Policy Across Disciplines Program at UMass Boston
Can policy studies solve the impending threats to democracy in the nation and the world? At UMass Boston’s John W McCormack School for Policy and Global Studies (MGS) and the College of Liberal Arts (CLA), we believe that our collaborative approach to policy studies can contribute to this necessary albeit ambitious goal. The McCormack School’s collaborative graduate education model delivers interdisciplinary policy studies, research, teaching and programs. This serves as an applied and engaged research and academic platform for troubleshooting and solving the most critical problems and dilemmas of our day - locally, nationally, and globally across time, space, and boundaries.
With the College of Liberal Arts’ provision of a liberal studies’ foundation to McCormack’s approach to policy studies, the Policy across Disciplines program will engage policy and public service studies as lenses through which to conduct interdisciplinary, problem-solving, community-engaged, transnational, and global policy research and programming.
The Policy across Disciplines Program is a two-part program (a speaker series and a collaborative grants award program) jointly hosted by the John W McCormack School for Policy and Global Studies (MGS) and the College of Liberal Arts (CLA). The program will be an exemplar collaboration between the two colleges that leverages The McCormack School’s distinctive educational brand of advanced policy and public service studies programs in collaboration with UMass Boston’s largest college, the College of Liberal Arts’ (CLA) diverse, disciplinary, liberal studies programs. Like McCormack’s academic programs, UMass Boston’s liberal arts degrees offer foundational humanities and social science knowledges across many different subject areas, including history, literature, writing, philosophy, sociology, psychology, creative arts and more that serve to formulate and communicate compelling arguments to solve pressing political, sociological, economic, and cultural problems of human life and organization.
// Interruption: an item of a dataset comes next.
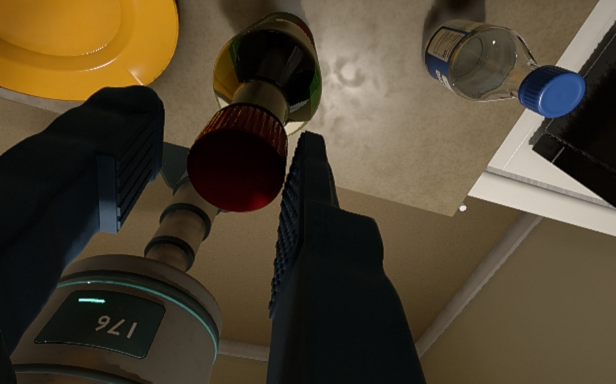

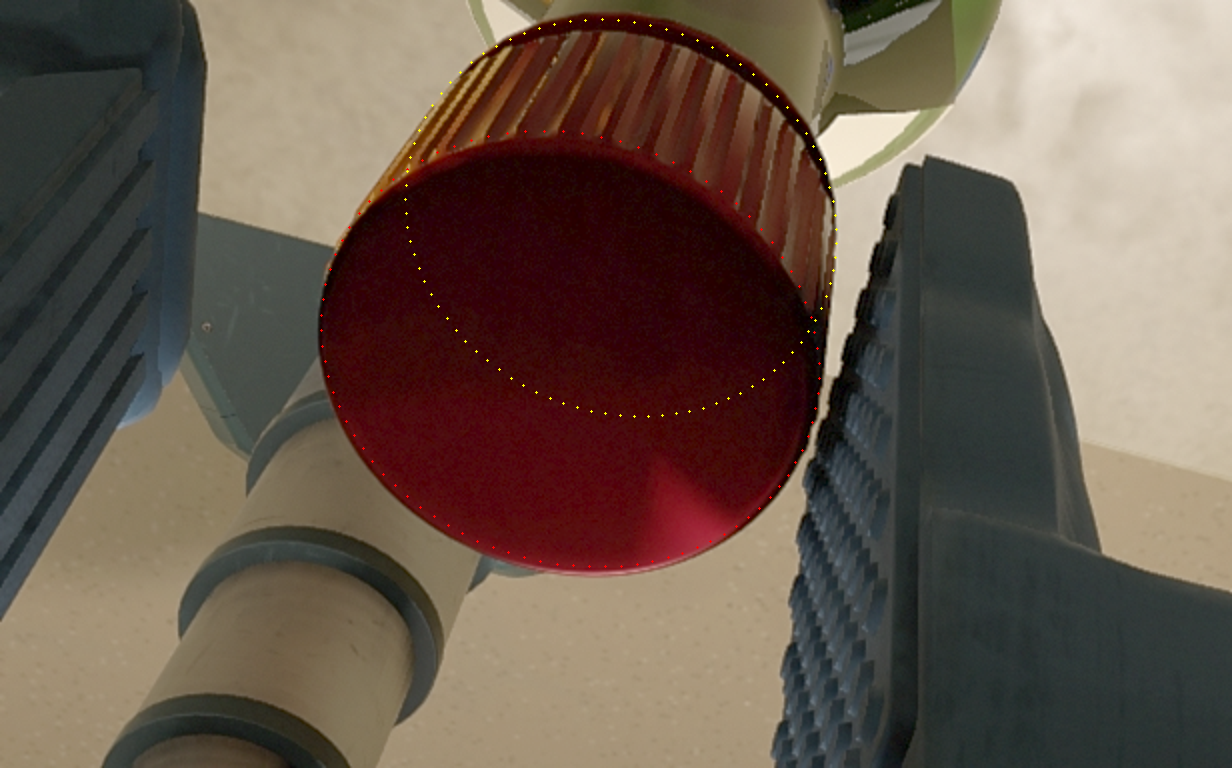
The two-college collaboration will support faculty research and scholarship as well as student success in liberal arts and policy studies at UMass Boston. The speaker series will host scholars and practitioners – individual talks or in panel discussions - from cross disciplinary backgrounds and disciplines who have expertise on a range of topics that have implications for some of the most pressing policy issues of our times, such as:
- Vaccine and mask mandates and subsidiarity - municipal, state, and federal govts in conflict
- Vaccine and mask mandates – public health
- Covid and Crisis Standards of Care
- Insurrectionism vs Terrorism? Jan 9 vs Sept 11?
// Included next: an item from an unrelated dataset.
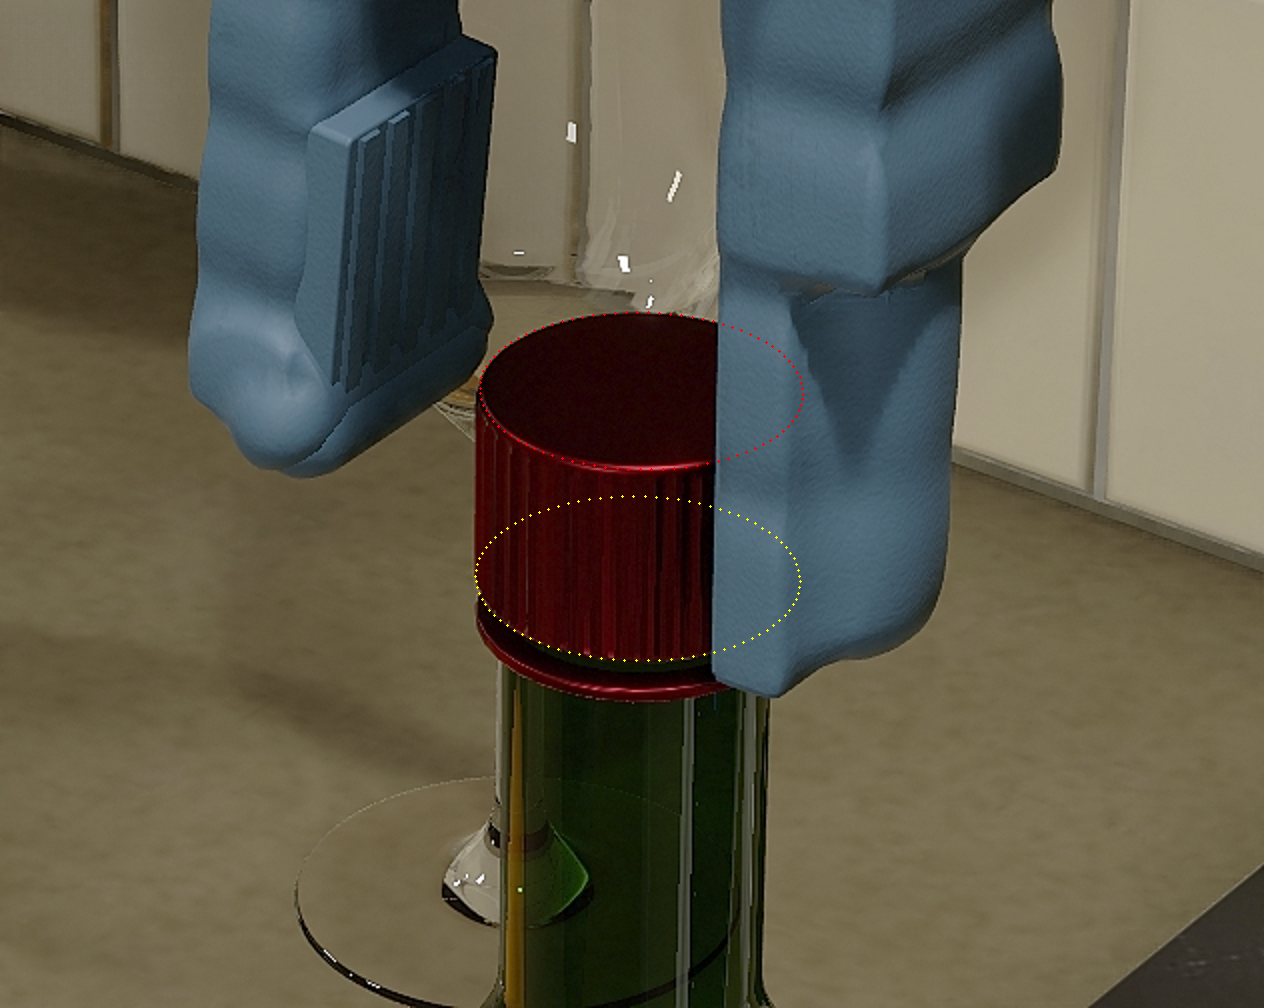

- Democracy, Elections, and Voting – US in a Post Trump Era
- Banning Critical Race Theory
- Withdrawing from Afghanistan – Biden Administration Policy
- Withdrawing from Afghanistan – Questions of Postcolonialism and Imperial Legacies
- Police Reform Acts across Urban Spaces
- Environmental Policy and Justice
- Municipal politics and city governing
- Facebook, fake news, and social media regulation
- Rolling back Roe vs Wade
Policy Across Disciplines Grants
The grants award will offer two (2) $5,000 seed grants for MGS and CLA faculty conducting research on interdisciplinary policy studies topics that intersect with the liberal arts. The awards will be competitively awarded to two collaborative, cross-college research faculty teams from McCormack and CLA, who propose to conduct innovative, applied, interdisciplinary policy research and apply to prestigious external award competitions.
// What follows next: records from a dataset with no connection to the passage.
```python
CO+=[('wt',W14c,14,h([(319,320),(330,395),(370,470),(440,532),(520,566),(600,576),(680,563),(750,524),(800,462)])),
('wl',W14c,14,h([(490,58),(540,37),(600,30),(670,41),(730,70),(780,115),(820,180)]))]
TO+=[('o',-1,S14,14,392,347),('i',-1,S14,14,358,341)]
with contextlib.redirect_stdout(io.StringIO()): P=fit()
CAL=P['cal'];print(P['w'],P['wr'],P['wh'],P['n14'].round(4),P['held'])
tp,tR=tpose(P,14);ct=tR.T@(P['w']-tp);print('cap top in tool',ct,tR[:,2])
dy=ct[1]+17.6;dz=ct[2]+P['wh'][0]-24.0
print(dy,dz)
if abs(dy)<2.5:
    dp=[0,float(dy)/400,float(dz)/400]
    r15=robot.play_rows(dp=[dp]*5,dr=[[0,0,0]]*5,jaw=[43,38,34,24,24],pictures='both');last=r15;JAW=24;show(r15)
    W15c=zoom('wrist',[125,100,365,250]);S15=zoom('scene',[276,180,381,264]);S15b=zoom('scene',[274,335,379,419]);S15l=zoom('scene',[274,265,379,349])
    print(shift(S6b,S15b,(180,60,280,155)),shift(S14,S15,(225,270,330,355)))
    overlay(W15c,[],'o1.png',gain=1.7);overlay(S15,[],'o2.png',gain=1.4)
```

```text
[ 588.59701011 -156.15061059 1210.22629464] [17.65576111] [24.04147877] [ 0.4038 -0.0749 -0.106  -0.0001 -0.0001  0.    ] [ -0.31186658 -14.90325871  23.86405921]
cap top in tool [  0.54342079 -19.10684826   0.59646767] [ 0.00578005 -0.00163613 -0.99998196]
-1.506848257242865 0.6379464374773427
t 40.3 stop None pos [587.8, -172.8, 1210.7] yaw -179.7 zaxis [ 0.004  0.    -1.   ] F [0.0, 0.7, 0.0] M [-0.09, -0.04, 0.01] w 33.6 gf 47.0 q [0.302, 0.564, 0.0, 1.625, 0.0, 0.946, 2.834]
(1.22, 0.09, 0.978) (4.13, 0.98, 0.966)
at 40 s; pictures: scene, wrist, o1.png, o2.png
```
“Does Democracy Protect Freedom?” Panel Discussion
May 11, 2022
Co-Moderated by: Rita "Kiki" (Nkiru) Edozie, PhD , Interim Dean, John W. McCormack Graduate School of Policy and Global Studies and Tyson King-Meadows, Dean, College of Liberal Arts
Panelist: Panayota Gounari, Professor of Applied Linguistics, College of Liberal Arts
Rewatch the Panel Discussion on YouTube
"Is there Public Interest?" by Professor Jon Baskin
Policy Across Discipline Speaker Series
May 13, 2022
Jon Baskin is a founding editor of The Point, a magazine of philosophical essays and criticism, as well as the associate director of the Creative Publishing and Critical Journalism program at the New School for Social Research. In his talk Baskin traced the intellectual roots of our most popular notion of public interest journalism--looking at still-influential works like Walter Lippman's Public Opinion and John Dewey's The Public and Its Problems--as well as some of the humanistic critics of that tradition, in order to analyze the lessons of pandemic communication. Ultimately I will suggest that, today, the journalists best qualified to address the public interest will be those who combine faith in its basic premise with a strong sense of skepticism about its limitations and shortcomings.